Semblant de ne pas être atteint par cette solitude qu'il s'était imposé.
« Tu sais Matthew. Ton père et moi nous sommes extrêmement fiers de toi et de ton parcours. Tu as mis toutes les chances de ton côté pour réussir. Si tu entendais ton père parler de toi. On ne pourrait rêver meilleur fils. On sait que cela a dû énormément te coûter et que tu as dû te sentir seul. Mais nous sommes là. Nous serons toujours là pour toi.
– Je vous aime, vous le savez n'est-ce pas ?
– Nous n'en avons jamais douté. Nous aussi on t'aime. Mais sinon tes vacances, continua-t-elle après un reniflement. Ça se passe bien ?
– Oui maman ! C'est super !
– Et tes colocataires ? Tu t'entends avec eux ?
– Je t'avoue qu'ils ne m'en ont pas laissé le choix, mais oui, ils sont cools.

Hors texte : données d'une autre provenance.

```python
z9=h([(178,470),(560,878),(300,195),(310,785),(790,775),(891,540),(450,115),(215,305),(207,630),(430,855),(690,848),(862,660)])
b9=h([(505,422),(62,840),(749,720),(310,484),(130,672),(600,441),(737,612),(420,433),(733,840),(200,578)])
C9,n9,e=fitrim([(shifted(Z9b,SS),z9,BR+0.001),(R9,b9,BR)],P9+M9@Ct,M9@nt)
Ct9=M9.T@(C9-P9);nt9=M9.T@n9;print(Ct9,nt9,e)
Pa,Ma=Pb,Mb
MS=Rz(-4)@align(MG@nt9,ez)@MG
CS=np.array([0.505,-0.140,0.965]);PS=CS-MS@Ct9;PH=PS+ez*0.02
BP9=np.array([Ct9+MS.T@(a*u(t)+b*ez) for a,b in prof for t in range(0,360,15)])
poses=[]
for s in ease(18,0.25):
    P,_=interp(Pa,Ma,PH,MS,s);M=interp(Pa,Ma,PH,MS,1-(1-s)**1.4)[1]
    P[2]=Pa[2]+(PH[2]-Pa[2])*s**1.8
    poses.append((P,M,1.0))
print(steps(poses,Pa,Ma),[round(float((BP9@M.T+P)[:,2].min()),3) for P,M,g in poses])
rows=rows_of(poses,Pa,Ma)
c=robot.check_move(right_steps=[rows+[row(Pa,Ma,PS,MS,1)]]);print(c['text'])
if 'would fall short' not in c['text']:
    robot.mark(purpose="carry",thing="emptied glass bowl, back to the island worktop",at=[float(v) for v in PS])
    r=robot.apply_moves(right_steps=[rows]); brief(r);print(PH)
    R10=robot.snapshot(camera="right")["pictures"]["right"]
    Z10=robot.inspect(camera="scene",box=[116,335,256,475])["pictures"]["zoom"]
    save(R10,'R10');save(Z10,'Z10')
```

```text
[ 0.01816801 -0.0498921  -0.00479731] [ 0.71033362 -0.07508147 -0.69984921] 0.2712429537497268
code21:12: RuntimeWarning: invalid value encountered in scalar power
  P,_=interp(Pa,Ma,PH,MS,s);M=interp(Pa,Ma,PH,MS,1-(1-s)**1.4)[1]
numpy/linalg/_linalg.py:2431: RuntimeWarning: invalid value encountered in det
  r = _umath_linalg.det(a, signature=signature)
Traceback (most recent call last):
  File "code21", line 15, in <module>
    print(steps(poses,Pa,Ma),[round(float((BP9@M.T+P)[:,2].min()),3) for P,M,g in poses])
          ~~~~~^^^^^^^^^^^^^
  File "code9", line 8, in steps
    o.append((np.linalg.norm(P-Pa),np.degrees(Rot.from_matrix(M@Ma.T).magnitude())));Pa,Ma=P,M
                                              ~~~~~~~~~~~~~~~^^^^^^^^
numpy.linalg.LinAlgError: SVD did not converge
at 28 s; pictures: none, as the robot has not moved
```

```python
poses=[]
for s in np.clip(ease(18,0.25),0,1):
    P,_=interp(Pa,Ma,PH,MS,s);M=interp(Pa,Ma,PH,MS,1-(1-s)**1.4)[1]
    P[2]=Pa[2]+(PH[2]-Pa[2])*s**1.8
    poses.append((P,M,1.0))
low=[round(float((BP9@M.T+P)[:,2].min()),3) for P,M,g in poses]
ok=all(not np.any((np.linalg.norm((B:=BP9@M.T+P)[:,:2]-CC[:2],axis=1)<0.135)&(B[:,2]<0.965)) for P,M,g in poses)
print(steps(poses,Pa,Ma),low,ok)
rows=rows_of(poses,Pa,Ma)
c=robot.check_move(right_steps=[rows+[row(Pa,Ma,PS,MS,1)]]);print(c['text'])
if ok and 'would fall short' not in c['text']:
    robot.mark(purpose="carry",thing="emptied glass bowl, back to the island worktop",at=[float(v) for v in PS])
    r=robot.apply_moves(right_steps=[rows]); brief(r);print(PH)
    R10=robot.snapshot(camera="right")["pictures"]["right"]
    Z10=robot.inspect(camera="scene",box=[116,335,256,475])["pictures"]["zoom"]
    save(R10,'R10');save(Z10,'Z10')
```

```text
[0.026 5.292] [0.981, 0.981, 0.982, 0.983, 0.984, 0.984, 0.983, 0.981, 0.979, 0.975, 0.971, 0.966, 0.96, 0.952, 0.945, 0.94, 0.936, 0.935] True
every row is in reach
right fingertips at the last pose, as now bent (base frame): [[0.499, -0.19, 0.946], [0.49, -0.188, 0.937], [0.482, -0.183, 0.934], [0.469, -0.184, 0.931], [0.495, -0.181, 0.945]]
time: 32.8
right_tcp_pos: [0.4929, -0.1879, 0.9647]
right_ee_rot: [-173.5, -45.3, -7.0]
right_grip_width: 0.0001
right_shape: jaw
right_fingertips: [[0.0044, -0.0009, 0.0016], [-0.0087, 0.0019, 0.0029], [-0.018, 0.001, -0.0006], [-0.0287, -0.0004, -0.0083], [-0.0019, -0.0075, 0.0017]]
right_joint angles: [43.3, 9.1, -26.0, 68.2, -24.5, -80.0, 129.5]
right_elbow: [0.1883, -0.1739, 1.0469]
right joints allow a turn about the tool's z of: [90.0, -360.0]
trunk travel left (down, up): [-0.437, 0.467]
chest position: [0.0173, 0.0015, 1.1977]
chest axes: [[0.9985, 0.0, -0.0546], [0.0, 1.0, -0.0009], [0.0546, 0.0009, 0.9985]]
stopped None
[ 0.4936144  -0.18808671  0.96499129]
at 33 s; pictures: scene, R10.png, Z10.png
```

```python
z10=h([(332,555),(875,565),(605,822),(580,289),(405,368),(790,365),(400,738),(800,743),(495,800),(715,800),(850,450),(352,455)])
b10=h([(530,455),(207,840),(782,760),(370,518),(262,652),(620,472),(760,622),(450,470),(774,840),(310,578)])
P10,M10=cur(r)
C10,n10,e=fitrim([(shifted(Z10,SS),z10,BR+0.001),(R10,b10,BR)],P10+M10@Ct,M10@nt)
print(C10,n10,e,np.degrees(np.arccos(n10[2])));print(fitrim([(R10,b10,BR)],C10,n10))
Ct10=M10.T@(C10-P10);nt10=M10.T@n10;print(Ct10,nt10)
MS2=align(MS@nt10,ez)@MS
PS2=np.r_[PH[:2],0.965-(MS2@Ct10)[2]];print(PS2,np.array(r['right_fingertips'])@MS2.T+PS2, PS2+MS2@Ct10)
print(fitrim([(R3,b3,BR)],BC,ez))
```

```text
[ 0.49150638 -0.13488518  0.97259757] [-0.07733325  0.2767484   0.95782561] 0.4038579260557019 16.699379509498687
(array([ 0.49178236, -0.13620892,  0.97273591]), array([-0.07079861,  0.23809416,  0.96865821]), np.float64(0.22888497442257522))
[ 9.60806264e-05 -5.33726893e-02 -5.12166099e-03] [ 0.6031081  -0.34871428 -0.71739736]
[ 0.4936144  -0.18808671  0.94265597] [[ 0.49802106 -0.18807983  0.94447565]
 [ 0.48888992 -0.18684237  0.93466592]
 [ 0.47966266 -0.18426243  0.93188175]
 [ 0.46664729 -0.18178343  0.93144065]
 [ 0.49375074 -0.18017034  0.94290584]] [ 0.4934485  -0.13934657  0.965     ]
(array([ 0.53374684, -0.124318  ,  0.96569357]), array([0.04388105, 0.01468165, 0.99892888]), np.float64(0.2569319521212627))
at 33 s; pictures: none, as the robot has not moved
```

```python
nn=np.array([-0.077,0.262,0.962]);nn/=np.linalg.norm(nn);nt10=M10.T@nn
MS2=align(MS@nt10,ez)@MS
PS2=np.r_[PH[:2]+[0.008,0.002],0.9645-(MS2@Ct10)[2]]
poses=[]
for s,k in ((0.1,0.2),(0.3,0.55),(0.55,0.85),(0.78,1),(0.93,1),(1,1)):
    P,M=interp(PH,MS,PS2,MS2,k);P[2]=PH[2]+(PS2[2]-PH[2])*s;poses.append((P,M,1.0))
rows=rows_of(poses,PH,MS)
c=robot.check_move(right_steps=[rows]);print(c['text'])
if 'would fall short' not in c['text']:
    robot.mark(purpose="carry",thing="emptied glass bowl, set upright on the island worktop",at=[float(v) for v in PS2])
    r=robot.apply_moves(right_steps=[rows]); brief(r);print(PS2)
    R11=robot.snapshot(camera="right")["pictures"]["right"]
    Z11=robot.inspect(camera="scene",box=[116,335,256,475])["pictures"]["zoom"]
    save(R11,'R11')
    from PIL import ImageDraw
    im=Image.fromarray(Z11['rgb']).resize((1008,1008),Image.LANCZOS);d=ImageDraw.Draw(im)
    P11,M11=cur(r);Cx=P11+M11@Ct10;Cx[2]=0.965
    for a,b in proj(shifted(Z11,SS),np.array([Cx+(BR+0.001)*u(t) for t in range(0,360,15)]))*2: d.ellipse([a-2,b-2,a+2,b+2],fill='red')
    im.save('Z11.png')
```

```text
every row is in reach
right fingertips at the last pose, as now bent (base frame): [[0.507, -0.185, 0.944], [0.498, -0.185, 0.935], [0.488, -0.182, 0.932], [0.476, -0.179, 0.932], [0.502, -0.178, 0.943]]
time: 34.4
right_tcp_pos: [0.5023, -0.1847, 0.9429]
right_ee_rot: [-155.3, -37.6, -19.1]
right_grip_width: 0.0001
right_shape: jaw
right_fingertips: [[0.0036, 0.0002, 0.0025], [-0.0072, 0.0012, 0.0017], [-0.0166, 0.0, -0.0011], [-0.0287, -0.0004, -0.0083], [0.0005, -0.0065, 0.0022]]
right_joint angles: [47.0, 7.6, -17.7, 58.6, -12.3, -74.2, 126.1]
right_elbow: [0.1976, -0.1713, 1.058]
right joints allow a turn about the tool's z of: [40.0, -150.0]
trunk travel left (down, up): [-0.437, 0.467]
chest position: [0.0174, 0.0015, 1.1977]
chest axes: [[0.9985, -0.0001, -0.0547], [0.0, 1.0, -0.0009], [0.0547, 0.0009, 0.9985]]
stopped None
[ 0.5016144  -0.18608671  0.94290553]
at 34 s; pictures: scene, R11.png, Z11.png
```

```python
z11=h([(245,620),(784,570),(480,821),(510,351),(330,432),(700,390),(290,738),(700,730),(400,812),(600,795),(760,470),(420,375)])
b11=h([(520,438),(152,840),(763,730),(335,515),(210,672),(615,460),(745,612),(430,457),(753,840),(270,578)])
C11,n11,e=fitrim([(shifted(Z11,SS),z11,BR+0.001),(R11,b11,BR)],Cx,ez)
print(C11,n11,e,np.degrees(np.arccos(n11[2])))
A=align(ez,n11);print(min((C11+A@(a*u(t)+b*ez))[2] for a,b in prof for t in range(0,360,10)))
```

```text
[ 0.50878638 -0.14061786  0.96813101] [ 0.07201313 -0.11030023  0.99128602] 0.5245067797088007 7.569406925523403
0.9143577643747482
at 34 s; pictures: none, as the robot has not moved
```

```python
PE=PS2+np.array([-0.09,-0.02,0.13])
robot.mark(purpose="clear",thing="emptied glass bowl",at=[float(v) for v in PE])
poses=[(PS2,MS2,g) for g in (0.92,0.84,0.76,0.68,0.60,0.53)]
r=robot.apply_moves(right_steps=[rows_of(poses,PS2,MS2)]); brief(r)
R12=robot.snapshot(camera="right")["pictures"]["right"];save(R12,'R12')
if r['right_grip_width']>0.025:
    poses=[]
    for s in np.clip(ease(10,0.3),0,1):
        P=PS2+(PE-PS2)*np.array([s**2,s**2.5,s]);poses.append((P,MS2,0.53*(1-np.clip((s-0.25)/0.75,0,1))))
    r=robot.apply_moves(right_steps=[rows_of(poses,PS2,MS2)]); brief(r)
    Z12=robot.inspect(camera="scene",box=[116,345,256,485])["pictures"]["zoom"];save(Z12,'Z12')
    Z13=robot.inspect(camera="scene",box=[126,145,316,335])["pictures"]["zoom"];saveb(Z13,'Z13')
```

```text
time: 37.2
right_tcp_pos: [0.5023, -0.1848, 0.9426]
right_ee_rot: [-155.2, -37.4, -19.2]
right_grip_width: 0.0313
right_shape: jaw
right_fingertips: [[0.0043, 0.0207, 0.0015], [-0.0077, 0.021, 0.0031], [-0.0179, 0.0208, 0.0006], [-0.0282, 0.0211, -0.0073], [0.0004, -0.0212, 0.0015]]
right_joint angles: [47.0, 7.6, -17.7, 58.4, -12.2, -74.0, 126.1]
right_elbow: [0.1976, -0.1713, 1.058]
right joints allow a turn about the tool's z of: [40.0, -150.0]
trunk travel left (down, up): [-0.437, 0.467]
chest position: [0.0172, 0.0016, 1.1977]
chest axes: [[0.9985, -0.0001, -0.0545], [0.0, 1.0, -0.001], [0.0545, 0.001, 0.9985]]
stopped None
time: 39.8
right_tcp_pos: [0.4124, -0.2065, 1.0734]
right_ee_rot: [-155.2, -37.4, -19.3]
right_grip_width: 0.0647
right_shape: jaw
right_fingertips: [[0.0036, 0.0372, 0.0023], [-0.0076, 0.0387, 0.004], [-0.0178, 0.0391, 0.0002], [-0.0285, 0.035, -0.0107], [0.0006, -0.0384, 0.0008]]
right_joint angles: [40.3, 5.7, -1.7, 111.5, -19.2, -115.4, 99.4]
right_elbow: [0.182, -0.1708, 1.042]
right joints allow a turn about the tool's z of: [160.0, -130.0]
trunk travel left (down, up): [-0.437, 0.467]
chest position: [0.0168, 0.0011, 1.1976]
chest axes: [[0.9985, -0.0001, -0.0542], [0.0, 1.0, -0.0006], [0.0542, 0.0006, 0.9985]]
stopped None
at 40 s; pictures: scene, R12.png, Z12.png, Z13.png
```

– Tant mieux. Il est temps que tu t'ouvres aux autres et pas qu'en amitié mon Poussin.
– Maman ...
– Je sais, je sais, mais j'ai hâte de voir mon Poussin en couple et pouvoir menacer mon gendre ou ma bru. »
Malgré la gêne qu'il ressentait dès qu'on amener le sujet des amours, la phrase de sa mère eut au moins le mérite de le faire rire.
« Je vais te laisser mon Poussin. Tu dois être occupé.
– Non, ne t'inquiète pas. Je suis sur le chemin pour rejoindre mes colocataires à la plage.
– Ah les bains de minuit. Profite bien mais ne fais pas de bêtises ! On t'appellera demain. Je t'aime. Protège-toi ! »
Sa mère raccrocha rapidement. Mais au lieu de s'en sentir encore plus gêné, Matthew éclata de rire. Sa mère ne changeait et cela lui faisait du bien. Lorsqu'il avait commencé sa première année d'Undergraduate, elle l'avait souvent appelé pour lui dire de faire attention et de se protéger, ce qu'elle avait bien vite cessé en comprenant que son fils ne s'intéressait qu'aux études.
Mais après tout, elle avait raison. Il ne devait plus se priver. Théo, Klaus et Léo étaient désormais ses amis. Enfin, il le voyait réellement comme cela désormais et il se rendait compte que cette simple constatation allégeait déjà énormément son cœur. Peut-être que désormais il s'autoriserait aussi à ressentir d'autres choses, rencontrer de nouvelles personnes, se sentir attirer par l'une d'entre elle, vivre quelque chose de nouveaux et d'enivrant.
Oui, c'était plutôt un bon programme.
Il arriva à la plage à minuit passé mais ne vit personne. Paniquant, il sortit son téléphone pour vérifier l'heure à laquelle il avait reçu le message. 22h40. Avec un peu de chance, il ne les avait pas loupés et ne parvenait pas à les voir à cause de l'obscurité. Peut-être aurait-il dû retourner en vitesse à l'auberge pour vérifier qu'ils n'y étaient pas. Devait-il les appeler ? En même temps il n'allait pas poireauter ici toute la nuit. Mais les appeler à voix haute ou sur le téléphone ? Dans les deux cas, combien de chances avait-il que les autres l'entendent ? Et pourtant, combien de chances avait-il de recevoir son maillot de bain sur la tête et de voir Léo passer à côté de lui, uniquement vêtu d'un short de bain noir contrastant avec sa peau claire. Matthew se sentit cucul pendant quelques secondes, digne d'une princesse Disney, mais il ne pouvait le nier. La lueur de la lune se reflétant sur la peau blanche de Léo le rendait encore plus mystérieux, plus impressionnant et surtout ... Klaus avait raison, beaucoup trop canon.